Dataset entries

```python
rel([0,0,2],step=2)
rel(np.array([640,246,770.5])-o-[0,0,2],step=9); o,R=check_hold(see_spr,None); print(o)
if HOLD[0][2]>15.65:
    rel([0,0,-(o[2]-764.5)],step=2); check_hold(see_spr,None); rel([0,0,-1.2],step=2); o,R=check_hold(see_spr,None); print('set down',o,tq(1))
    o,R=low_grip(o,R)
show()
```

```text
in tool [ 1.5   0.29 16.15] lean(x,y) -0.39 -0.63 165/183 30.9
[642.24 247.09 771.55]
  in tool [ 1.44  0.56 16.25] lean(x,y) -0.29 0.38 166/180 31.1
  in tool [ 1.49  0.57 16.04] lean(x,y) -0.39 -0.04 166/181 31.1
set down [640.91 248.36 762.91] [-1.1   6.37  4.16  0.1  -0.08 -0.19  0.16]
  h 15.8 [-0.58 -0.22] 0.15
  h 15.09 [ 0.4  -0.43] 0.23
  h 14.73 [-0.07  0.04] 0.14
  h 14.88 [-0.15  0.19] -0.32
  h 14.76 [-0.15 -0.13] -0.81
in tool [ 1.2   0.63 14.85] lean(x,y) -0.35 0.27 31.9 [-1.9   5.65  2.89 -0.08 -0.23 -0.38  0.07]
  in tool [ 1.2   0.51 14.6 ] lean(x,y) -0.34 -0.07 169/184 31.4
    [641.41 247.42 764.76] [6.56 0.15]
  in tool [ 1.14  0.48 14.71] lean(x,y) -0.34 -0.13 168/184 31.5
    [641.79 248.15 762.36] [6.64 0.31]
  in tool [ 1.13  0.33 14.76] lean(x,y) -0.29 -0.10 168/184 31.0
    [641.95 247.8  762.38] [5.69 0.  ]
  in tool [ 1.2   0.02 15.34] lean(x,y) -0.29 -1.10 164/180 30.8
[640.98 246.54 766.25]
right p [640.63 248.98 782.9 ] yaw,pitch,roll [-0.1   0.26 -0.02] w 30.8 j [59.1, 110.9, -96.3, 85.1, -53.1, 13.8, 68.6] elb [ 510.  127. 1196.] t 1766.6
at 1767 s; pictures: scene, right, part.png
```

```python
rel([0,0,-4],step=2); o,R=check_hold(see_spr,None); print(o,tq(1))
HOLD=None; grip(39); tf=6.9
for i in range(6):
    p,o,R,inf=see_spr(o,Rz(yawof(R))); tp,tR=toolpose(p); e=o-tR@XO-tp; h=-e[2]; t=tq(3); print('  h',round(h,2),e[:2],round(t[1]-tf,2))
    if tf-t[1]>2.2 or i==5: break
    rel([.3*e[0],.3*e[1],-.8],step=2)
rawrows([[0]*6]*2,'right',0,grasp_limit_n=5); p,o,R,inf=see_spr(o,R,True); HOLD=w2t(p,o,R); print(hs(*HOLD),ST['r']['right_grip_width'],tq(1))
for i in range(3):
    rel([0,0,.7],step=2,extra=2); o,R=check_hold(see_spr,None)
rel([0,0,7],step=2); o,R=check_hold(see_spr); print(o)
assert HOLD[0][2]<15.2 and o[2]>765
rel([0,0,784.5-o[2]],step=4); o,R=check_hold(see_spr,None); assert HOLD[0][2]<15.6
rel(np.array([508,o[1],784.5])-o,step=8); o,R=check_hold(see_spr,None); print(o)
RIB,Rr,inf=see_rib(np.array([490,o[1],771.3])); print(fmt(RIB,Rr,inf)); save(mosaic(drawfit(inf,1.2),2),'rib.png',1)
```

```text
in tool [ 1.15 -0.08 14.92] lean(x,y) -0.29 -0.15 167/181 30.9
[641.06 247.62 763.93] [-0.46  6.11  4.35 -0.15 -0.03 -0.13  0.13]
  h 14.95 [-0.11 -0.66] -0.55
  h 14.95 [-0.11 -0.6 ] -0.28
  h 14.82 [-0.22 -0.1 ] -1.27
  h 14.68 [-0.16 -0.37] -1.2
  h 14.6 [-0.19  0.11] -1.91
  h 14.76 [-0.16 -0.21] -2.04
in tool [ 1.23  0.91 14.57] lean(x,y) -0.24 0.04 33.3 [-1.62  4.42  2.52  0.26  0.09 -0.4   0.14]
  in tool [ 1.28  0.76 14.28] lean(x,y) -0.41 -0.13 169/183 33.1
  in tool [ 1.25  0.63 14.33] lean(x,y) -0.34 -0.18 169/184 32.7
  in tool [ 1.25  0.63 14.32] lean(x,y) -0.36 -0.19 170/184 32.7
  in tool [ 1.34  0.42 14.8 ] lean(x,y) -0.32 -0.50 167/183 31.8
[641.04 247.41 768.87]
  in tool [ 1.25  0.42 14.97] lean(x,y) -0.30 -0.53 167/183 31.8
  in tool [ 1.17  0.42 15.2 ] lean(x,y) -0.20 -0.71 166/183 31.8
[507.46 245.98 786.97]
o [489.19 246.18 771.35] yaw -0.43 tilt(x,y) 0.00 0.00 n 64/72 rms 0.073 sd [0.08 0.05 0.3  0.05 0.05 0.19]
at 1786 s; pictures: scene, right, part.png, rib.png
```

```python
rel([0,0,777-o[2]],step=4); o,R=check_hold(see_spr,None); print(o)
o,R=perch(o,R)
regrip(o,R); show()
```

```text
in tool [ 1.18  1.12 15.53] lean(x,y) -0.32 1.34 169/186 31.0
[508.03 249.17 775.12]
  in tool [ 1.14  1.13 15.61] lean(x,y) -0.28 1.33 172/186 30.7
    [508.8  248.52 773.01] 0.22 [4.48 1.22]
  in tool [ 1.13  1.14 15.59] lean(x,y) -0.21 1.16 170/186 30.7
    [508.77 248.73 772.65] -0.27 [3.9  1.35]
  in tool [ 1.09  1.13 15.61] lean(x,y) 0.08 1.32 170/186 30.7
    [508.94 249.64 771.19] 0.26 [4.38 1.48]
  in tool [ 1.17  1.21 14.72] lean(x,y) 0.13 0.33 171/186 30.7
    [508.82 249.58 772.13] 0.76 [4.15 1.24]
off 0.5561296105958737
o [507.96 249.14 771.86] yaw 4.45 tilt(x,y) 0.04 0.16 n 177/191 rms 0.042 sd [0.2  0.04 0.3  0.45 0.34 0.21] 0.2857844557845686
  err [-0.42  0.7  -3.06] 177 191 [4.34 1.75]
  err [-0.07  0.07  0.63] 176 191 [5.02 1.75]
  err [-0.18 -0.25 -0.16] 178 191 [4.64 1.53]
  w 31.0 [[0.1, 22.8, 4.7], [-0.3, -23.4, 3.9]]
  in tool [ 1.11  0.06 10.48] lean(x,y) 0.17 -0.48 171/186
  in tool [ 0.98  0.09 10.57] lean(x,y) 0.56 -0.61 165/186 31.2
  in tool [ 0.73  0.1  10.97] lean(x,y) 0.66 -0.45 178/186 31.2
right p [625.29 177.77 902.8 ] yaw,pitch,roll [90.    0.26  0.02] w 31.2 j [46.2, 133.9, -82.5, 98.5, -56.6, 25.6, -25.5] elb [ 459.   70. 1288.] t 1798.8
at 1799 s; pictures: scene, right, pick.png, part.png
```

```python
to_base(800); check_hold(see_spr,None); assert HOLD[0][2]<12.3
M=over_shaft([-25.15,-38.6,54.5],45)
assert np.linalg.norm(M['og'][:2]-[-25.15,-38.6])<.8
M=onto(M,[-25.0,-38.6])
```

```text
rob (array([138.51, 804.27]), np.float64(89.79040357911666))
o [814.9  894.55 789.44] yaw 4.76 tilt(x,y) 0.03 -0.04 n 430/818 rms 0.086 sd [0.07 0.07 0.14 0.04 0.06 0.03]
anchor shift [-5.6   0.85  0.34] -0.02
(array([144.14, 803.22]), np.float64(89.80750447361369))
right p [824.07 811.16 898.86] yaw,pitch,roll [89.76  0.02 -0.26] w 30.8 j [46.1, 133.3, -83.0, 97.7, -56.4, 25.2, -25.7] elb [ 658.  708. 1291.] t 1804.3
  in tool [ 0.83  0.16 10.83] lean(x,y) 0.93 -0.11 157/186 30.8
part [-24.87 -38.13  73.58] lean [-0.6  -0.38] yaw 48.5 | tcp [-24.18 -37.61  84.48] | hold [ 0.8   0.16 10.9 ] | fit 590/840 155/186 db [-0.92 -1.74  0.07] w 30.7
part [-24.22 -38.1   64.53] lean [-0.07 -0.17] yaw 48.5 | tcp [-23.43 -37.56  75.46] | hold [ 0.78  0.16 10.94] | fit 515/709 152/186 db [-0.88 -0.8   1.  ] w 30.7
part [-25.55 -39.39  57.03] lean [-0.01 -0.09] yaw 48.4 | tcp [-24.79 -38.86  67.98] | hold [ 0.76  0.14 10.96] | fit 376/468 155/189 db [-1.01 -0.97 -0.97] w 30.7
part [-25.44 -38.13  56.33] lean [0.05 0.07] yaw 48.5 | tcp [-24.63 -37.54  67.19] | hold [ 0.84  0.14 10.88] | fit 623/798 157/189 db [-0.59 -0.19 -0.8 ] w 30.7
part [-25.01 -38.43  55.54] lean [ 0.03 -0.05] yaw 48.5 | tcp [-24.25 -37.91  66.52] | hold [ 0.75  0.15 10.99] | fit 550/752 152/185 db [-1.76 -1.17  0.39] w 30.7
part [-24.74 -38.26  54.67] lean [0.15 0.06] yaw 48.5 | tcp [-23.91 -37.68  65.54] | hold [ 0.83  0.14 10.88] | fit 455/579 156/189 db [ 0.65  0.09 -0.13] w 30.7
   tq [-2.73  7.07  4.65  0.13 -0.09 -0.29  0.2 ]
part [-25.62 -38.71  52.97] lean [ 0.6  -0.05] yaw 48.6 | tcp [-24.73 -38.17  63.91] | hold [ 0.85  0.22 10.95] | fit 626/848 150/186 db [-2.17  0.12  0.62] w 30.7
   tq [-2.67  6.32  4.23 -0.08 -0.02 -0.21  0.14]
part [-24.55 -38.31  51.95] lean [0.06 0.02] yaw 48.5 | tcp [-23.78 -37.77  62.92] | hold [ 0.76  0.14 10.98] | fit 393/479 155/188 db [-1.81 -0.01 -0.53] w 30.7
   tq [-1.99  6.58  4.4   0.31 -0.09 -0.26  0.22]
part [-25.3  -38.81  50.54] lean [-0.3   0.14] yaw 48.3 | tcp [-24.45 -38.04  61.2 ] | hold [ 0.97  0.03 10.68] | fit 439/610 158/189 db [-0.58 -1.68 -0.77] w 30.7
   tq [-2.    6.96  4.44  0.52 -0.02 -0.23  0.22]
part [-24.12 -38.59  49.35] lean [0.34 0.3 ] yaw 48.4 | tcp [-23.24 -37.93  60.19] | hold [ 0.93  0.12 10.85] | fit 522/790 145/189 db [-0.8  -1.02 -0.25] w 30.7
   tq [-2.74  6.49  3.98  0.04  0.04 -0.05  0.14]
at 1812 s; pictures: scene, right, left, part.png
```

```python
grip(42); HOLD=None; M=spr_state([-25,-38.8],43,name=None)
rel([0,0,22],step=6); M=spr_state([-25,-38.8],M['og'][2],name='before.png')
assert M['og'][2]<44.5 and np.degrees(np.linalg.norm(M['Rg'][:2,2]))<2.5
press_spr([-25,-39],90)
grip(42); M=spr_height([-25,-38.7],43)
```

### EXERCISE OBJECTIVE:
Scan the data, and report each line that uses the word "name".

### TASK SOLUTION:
grip(42); HOLD=None; M=spr_state([-25,-38.8],43,name=None)
rel([0,0,22],step=6); M=spr_state([-25,-38.8],M['og'][2],name='before.png')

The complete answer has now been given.